There are approximately 2,000 section 39 organisations.

Mr. Bernard O'Regan

We do not represent all of them.

Dr. Catherine Day

If I could, I will draw attention to one aspect of the report. Two thousand organisations is a lot of organisations but more than 50% of the funding goes to the top 30.

Yes, I know that.

Dr. Catherine Day

There are some large organisations operating nationally and then there are some tiny ones that receive a small amount of State funding. I wanted to clarify the position.

Presumably the proportion is similar in terms of what the organisations pay for insurance.

Ms Mo Flynn

Yes, undoubtedly the larger organisations are bearing the major cost associated with insurance.

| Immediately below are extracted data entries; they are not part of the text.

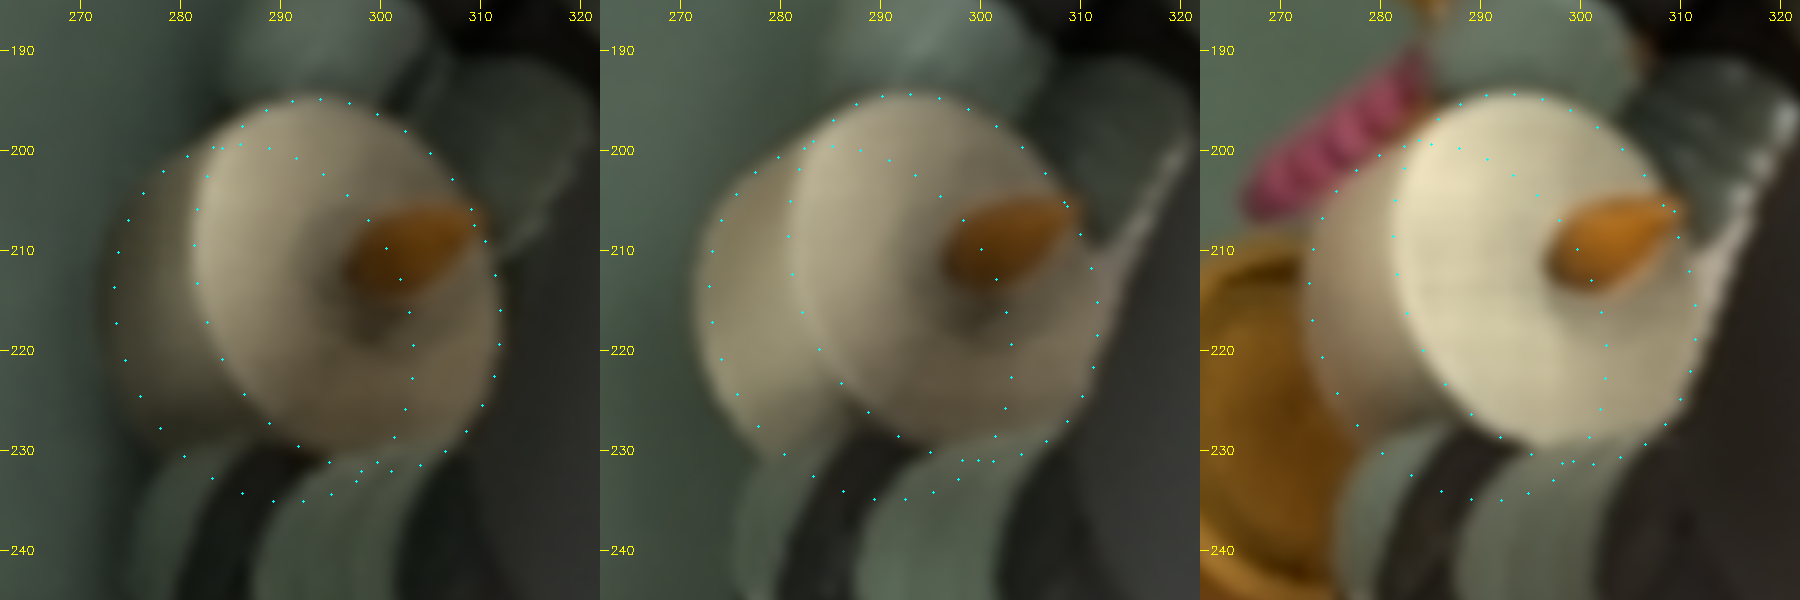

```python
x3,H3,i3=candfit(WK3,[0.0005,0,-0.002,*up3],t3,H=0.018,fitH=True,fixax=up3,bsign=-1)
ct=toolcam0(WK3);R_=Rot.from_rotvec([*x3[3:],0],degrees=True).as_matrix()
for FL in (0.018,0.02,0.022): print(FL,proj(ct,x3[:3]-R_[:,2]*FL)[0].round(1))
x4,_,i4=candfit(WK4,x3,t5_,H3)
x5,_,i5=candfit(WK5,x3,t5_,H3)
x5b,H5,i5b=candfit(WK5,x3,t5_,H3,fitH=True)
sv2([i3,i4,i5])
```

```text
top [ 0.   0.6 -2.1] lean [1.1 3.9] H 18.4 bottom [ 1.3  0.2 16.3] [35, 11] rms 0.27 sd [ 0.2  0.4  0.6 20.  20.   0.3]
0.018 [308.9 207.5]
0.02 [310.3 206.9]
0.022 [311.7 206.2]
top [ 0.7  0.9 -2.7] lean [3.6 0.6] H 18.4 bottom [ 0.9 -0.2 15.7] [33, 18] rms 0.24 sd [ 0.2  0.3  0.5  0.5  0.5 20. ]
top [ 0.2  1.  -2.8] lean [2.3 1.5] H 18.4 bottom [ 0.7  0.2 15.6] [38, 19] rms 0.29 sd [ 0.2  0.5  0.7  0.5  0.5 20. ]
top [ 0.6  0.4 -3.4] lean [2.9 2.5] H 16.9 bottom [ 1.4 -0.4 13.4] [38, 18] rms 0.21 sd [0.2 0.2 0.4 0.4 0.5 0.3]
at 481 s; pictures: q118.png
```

I wish to ask one final question about directors on boards. It is a considerable challenge. As I come from a legal background, I am very much aware of it and I give legal advice to people who sit on boards. What can we do to give support to those who give of their time and leave themselves exposed due to the decisions they make? Given the current structure, what can be done for them?

Dr. Catherine Day

Perhaps I will pick up on that. The underlying problems have to be solved. The risk of being accused of reckless trading will exist as long as there are deficits. We suggested that it would probably be financially worthwhile and useful for the State to fund some kind of small support office for the smaller voluntary organisations to provide training for board members and, perhaps, to support shared services. Insurance is another example of that. Rather than having to deal with multiple individual problems, we could provide a centrally funded service that would help to take some of the burden of administration and personal burden away from the organisations and help to get a more streamlined delivery coming through. That would be one inexpensive but useful way of supporting the boards.

Many people made the point to us that it is becoming increasingly difficult to get people to go on boards because of that problem, which shows that they take their duties responsibly and seriously. To solve that problem, we will have to take away the underlying problem, which is that there is a risk of reckless trading because the deficits are mushrooming. They are not being taken into account or even being talked about. Then it will come out some day that there is a funding gap and people will ask how that happened but the warning signs have been there for a long time. It is not a new or sudden problem.

I was going to raise the matter of a break, which I am obligated to do, but it seems that we have come to a conclusion. On behalf of the committee, I thank everyone for attending and for sharing their up-to-date position with regard to their own organisations. I also thank the men and women who provide the services, who are not present, and the people they are helping to try to live their best life and to realise their full potential. They do a job that very often goes unremarked and it should be remarked on every day of the week.

I thank Ms O'Meara, Ms Flynn, Dr. Day, Professor Grimson, Mr. O'Regan, Ms Shakespeare, Ms O'Brien and Ms Keogh.

The joint committee adjourned at 12 noon until 9 a.m. on Wednesday, 26 June 2019.